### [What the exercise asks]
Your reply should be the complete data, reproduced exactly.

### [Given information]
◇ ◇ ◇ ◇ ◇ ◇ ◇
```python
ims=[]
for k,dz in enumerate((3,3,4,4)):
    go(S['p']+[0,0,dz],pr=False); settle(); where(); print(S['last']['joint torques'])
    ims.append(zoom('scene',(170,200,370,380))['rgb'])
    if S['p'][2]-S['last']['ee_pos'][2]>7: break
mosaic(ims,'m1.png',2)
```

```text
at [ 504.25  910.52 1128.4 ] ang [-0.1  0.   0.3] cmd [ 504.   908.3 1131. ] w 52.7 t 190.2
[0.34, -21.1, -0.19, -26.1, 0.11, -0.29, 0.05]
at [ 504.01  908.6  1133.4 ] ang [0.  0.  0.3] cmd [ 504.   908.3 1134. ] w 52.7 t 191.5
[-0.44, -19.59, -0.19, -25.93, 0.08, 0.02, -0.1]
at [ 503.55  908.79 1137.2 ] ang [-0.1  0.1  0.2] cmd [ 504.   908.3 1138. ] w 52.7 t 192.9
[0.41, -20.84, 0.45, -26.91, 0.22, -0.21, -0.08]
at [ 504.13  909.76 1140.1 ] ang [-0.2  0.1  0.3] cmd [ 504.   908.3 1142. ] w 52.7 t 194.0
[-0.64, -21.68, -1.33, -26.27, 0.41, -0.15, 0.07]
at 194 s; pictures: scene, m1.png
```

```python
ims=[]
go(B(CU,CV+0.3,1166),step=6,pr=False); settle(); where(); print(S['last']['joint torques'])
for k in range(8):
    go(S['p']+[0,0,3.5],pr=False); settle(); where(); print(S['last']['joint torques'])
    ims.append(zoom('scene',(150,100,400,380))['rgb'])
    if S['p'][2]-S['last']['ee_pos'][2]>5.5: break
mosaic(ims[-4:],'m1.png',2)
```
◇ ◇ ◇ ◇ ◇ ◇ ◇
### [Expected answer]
```python
ims=[]
for k,dz in enumerate((3,3,4,4)):
    go(S['p']+[0,0,dz],pr=False); settle(); where(); print(S['last']['joint torques'])
    ims.append(zoom('scene',(170,200,370,380))['rgb'])
    if S['p'][2]-S['last']['ee_pos'][2]>7: break
mosaic(ims,'m1.png',2)
```

```text
at [ 504.25  910.52 1128.4 ] ang [-0.1  0.   0.3] cmd [ 504.   908.3 1131. ] w 52.7 t 190.2
[0.34, -21.1, -0.19, -26.1, 0.11, -0.29, 0.05]
at [ 504.01  908.6  1133.4 ] ang [0.  0.  0.3] cmd [ 504.   908.3 1134. ] w 52.7 t 191.5
[-0.44, -19.59, -0.19, -25.93, 0.08, 0.02, -0.1]
at [ 503.55  908.79 1137.2 ] ang [-0.1  0.1  0.2] cmd [ 504.   908.3 1138. ] w 52.7 t 192.9
[0.41, -20.84, 0.45, -26.91, 0.22, -0.21, -0.08]
at [ 504.13  909.76 1140.1 ] ang [-0.2  0.1  0.3] cmd [ 504.   908.3 1142. ] w 52.7 t 194.0
[-0.64, -21.68, -1.33, -26.27, 0.41, -0.15, 0.07]
at 194 s; pictures: scene, m1.png
```

```python
ims=[]
go(B(CU,CV+0.3,1166),step=6,pr=False); settle(); where(); print(S['last']['joint torques'])
for k in range(8):
    go(S['p']+[0,0,3.5],pr=False); settle(); where(); print(S['last']['joint torques'])
    ims.append(zoom('scene',(150,100,400,380))['rgb'])
    if S['p'][2]-S['last']['ee_pos'][2]>5.5: break
mosaic(ims[-4:],'m1.png',2)
```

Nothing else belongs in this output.